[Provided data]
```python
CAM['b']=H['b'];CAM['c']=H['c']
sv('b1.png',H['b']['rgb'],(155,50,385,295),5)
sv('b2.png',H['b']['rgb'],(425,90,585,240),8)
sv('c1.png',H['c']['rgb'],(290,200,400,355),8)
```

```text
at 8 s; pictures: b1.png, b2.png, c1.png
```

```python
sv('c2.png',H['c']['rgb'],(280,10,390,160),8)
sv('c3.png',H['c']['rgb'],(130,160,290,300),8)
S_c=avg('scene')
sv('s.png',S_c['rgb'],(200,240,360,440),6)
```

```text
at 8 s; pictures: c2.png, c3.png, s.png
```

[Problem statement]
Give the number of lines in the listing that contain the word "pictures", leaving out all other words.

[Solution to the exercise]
2